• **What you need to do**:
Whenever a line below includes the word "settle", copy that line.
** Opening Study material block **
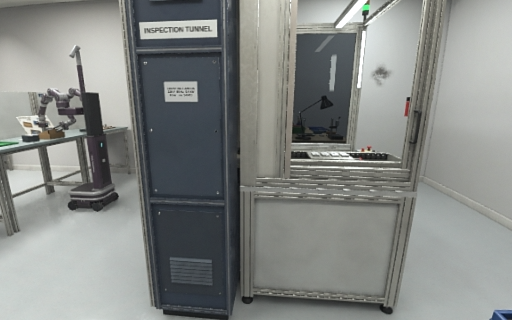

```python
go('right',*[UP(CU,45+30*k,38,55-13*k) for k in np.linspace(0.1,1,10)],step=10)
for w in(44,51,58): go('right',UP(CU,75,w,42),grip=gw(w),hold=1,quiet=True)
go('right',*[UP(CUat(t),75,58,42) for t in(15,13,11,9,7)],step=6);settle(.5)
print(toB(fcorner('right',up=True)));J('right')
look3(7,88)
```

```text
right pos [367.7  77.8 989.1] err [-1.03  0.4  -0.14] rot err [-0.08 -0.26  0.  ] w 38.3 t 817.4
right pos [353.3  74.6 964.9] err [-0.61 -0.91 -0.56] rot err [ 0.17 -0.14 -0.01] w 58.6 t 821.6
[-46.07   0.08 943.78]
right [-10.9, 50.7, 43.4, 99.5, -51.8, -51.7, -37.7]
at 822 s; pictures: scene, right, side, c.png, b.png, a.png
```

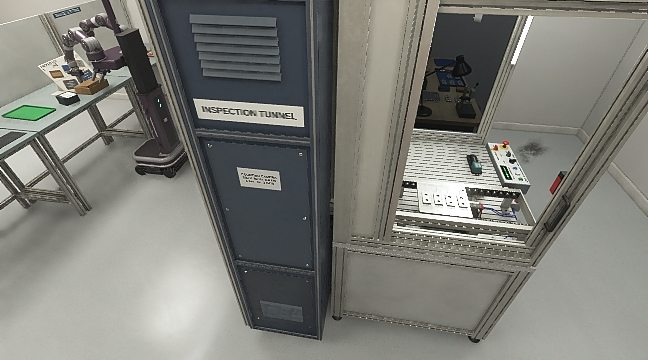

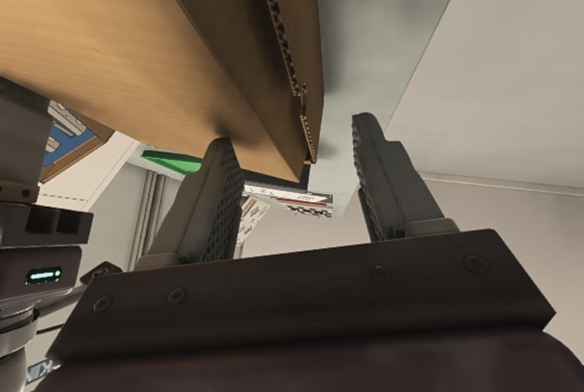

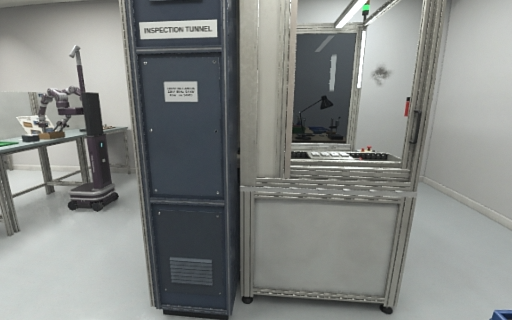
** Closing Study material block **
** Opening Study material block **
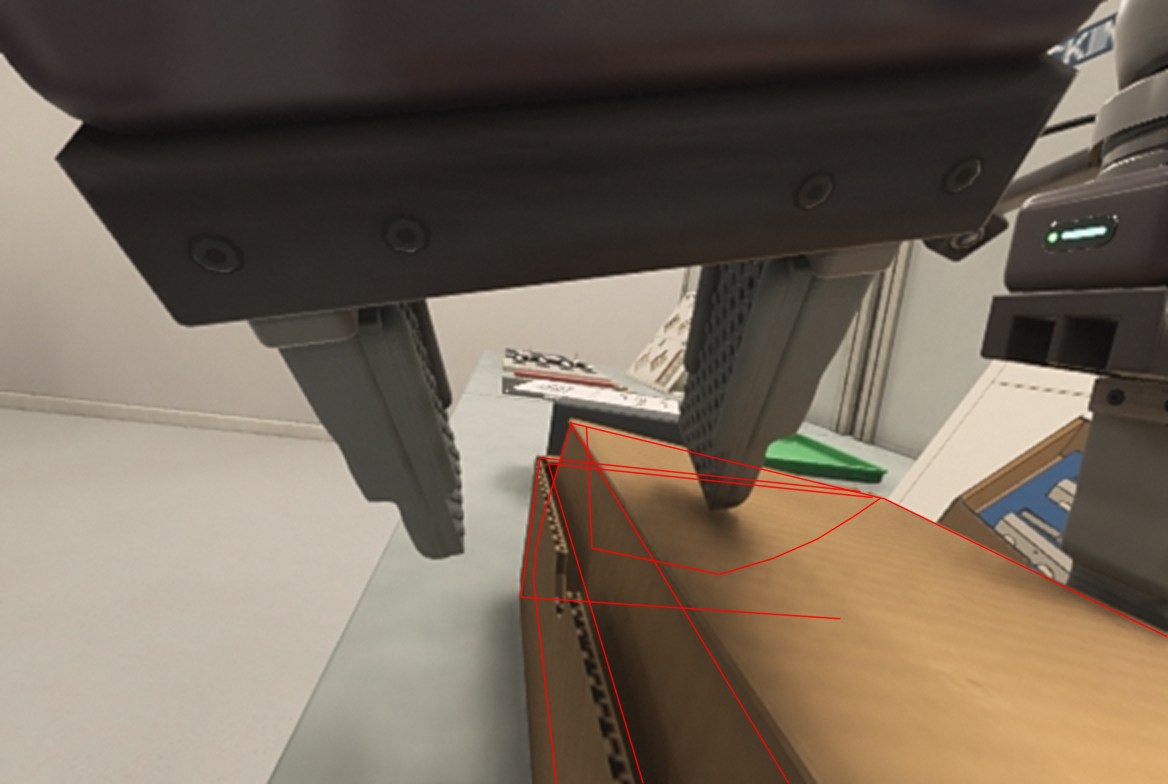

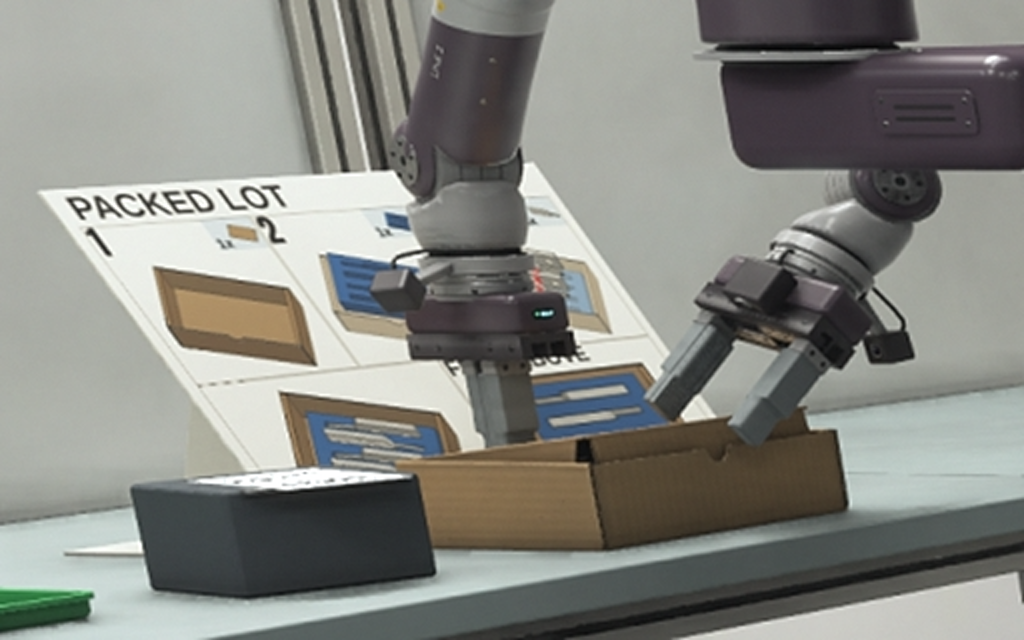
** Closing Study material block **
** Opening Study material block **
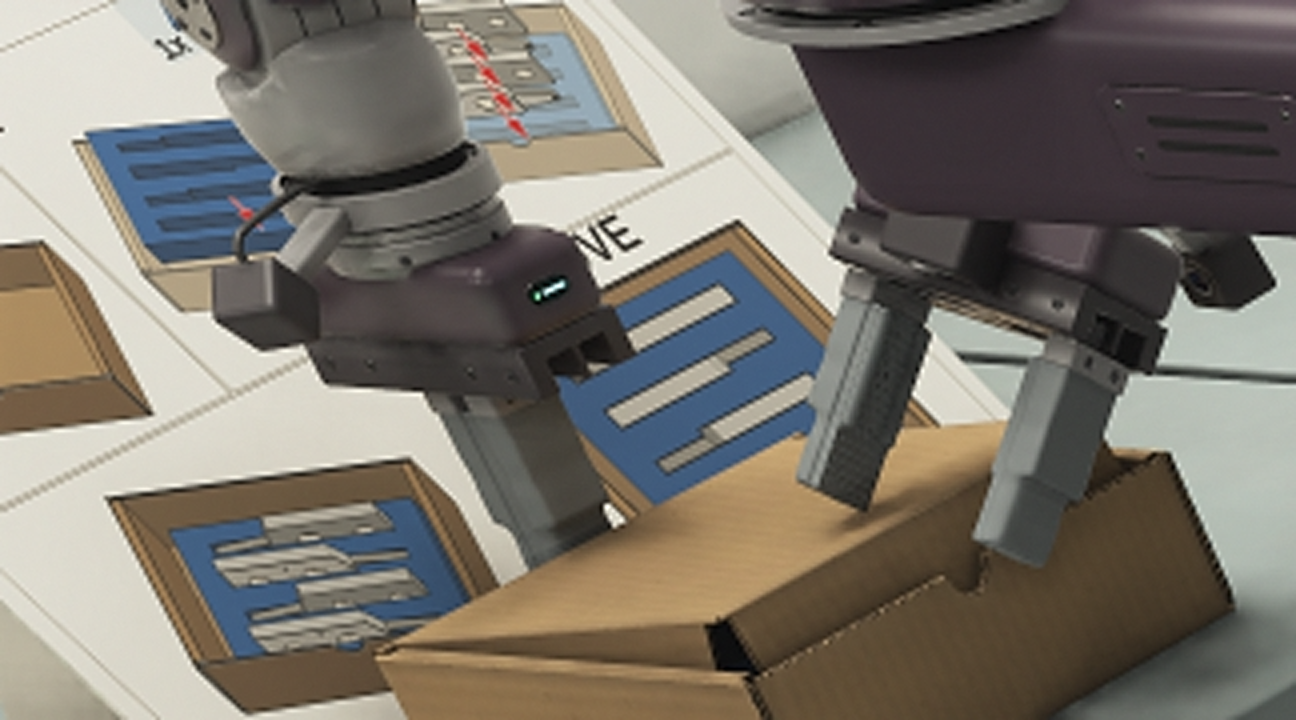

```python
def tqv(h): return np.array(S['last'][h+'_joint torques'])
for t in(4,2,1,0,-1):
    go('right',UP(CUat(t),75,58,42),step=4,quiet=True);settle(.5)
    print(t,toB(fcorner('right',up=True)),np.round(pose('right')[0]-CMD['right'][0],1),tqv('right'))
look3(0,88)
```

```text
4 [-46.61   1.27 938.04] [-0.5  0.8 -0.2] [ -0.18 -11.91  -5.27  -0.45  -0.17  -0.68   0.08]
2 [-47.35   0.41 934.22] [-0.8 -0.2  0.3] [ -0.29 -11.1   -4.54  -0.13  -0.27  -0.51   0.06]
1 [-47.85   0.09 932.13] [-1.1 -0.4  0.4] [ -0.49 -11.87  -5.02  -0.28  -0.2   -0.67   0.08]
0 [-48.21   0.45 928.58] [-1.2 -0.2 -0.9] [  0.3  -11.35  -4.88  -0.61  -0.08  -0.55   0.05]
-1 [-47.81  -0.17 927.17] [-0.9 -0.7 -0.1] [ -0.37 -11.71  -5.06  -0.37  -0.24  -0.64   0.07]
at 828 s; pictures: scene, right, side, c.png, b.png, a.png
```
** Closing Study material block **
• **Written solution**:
go('right',*[UP(CUat(t),75,58,42) for t in(15,13,11,9,7)],step=6);settle(.5)
    go('right',UP(CUat(t),75,58,42),step=4,quiet=True);settle(.5)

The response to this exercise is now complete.